One of the sweetest things is when my kids have requests that I make them certain foods.

First of all, they ask me so nicely! And second, it lets me know for sure that they really like that particular food.

Rice pudding is on their top ten favorites list of breakfast foods (yes, they love it for BREAKFAST!). And for the last couple of days, it's what they've been requesting.

It is a great way to get your kids familiar with brown rice, and also helps use up rice leftovers from a previous meal. I have a rice maker and make rice in batches of about 4 cups at a time. Rice (cooked) is easily frozen and then thawed for more use later.

I modified this recipe from Mary McDougall after a few trial runs. I only add 1/2 cup of dried fruit, where she adds 1 whole cup; it just seemed like their were more raisins than rice! In the above picture I used craisins and dates, but only because I didn't have any raisins. Raisins are definitely our favorite dried fruit to add. But get creative and add whatever dried fruit is your fave. And if it's just for the adults in the house, you may want to add a few chopped walnuts for crunch.

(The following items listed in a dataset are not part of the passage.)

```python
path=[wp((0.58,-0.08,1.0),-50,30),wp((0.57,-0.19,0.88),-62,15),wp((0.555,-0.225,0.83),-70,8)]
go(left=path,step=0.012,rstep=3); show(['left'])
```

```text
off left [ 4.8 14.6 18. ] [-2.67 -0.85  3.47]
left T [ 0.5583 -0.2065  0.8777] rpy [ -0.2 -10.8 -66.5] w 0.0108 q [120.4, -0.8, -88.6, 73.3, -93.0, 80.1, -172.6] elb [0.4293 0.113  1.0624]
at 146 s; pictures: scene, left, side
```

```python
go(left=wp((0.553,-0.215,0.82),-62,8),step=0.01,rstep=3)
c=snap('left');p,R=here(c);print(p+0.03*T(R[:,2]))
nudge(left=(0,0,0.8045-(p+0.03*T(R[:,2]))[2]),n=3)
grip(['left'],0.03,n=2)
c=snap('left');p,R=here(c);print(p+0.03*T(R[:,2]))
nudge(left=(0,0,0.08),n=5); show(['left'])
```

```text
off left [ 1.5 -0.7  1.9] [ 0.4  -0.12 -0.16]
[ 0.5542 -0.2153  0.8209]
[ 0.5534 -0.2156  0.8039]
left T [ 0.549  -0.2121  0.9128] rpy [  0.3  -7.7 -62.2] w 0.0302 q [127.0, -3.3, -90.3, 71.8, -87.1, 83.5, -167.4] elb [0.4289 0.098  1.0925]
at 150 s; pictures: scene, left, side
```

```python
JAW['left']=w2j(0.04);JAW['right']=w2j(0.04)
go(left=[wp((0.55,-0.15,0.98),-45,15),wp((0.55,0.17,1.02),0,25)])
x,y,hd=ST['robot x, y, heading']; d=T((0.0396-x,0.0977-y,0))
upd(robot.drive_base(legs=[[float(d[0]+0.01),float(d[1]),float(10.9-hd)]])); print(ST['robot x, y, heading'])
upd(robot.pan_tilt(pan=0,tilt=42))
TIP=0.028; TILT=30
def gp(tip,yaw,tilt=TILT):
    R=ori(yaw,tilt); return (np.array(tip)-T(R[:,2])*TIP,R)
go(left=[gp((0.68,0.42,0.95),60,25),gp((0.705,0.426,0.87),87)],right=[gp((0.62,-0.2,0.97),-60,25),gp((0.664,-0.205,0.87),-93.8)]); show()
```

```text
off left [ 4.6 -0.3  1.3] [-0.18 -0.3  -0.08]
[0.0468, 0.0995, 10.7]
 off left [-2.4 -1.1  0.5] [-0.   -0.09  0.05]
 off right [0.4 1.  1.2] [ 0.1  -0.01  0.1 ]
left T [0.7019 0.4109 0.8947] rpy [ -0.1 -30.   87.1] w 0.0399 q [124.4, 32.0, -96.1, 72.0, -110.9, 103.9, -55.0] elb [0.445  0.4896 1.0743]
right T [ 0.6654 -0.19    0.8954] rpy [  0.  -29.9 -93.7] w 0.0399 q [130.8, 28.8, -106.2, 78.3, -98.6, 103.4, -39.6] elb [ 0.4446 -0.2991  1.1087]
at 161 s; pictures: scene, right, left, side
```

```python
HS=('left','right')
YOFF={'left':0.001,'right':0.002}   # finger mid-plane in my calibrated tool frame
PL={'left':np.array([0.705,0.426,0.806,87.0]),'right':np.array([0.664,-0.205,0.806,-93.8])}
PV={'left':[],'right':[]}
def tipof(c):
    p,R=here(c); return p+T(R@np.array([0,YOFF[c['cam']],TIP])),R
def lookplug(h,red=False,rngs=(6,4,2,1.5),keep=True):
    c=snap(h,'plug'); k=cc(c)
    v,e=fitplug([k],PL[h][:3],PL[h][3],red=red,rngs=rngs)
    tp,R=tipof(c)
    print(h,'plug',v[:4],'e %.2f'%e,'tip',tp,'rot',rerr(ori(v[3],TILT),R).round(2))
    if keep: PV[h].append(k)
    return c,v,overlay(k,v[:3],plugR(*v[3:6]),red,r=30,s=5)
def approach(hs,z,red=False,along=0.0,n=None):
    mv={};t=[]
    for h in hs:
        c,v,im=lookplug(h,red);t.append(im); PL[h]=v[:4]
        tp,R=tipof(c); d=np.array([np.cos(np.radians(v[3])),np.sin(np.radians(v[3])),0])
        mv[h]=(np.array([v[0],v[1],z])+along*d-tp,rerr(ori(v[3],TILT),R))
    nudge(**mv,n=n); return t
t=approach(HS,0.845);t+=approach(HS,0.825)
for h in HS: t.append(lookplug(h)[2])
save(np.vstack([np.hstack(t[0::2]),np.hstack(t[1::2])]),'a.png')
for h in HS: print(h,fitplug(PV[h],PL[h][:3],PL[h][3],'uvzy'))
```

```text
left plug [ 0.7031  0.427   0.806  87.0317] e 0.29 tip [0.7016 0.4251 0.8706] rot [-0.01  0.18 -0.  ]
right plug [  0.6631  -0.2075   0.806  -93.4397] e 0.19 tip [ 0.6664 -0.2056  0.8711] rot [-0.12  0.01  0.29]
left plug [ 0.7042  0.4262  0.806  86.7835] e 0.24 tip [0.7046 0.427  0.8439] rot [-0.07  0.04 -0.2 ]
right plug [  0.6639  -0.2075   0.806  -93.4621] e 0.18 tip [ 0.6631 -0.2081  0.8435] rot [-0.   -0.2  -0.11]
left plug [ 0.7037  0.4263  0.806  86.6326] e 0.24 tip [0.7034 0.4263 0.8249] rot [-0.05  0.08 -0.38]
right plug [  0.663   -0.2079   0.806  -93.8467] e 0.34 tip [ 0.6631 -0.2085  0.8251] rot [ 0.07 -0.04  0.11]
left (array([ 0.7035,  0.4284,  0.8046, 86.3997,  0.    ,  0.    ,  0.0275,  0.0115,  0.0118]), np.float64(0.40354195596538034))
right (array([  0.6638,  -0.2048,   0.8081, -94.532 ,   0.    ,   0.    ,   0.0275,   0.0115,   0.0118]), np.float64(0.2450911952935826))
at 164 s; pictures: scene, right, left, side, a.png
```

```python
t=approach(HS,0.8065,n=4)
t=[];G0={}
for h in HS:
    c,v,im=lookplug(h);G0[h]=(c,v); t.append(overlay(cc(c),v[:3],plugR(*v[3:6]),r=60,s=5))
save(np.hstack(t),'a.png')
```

Don't forget, or decide to skip, bringing the mixture to boil on the stove-top before baking it. I have done this and it makes the rice less plump, more runny (in the above pic the pudding is quite thick, I added the extra milk after baking), and increases the baking time by 2-3X. It's totally worth bringing it to a boil! I actually just stuck my 13X9 glass baking pan right on top of the stove and brought it to a boil, then transferred it to the oven.

I hope you enjoy it, it's dairy free, gluten free, very low in fat, is a whole grain, and depending on what milk you use, it can be nut or soy free. Here are some of the milks I had in my fridge yesterday.

Part of our GO DAIRY FREE series, and PROJECT VEGAN KIDS.

Modified from Mary McDougall's online Recipe Index

Note from Mary: We have been enjoying rice pudding in assorted variations for many years. We made this one a few nights ago and really enjoyed it. Check out the “hints” for different serving ideas. We would consider this a healthy dessert, the less sugar used, the healthier it is.

Preparation Time: 5 minutes (cooked rice needed)
Cooking Time: 35 minutes
Servings: 4-6

3 cups cooked brown rice
2 cups soy or rice milk
1/2 cup dried fruit
3 teaspoons brown sugar (you may need to add a little more for your kids)
2 teaspoons vanilla
1/2 teaspoon sea salt
1 teaspoon cinnamon

Preheat oven to 350 degrees.

Combine all ingredients in an oven-proof pot. Heat to just boiling. Remove from heat, stir and place uncovered in the oven. Bake for 30 minutes. Remove from oven and let rest for 5-10 minutes before serving.

Hints: Serve in individual bowls with extra soy or rice milk to pour over the pudding and/or brown sugar to sprinkle on top. This may also be baked in individual bowls. Baking time will be reduced by about half. Different kinds of fruit may be used such as raisins, currents, dried cranberries, or chopped apricots or dates. This may also be served cold or at room temperature.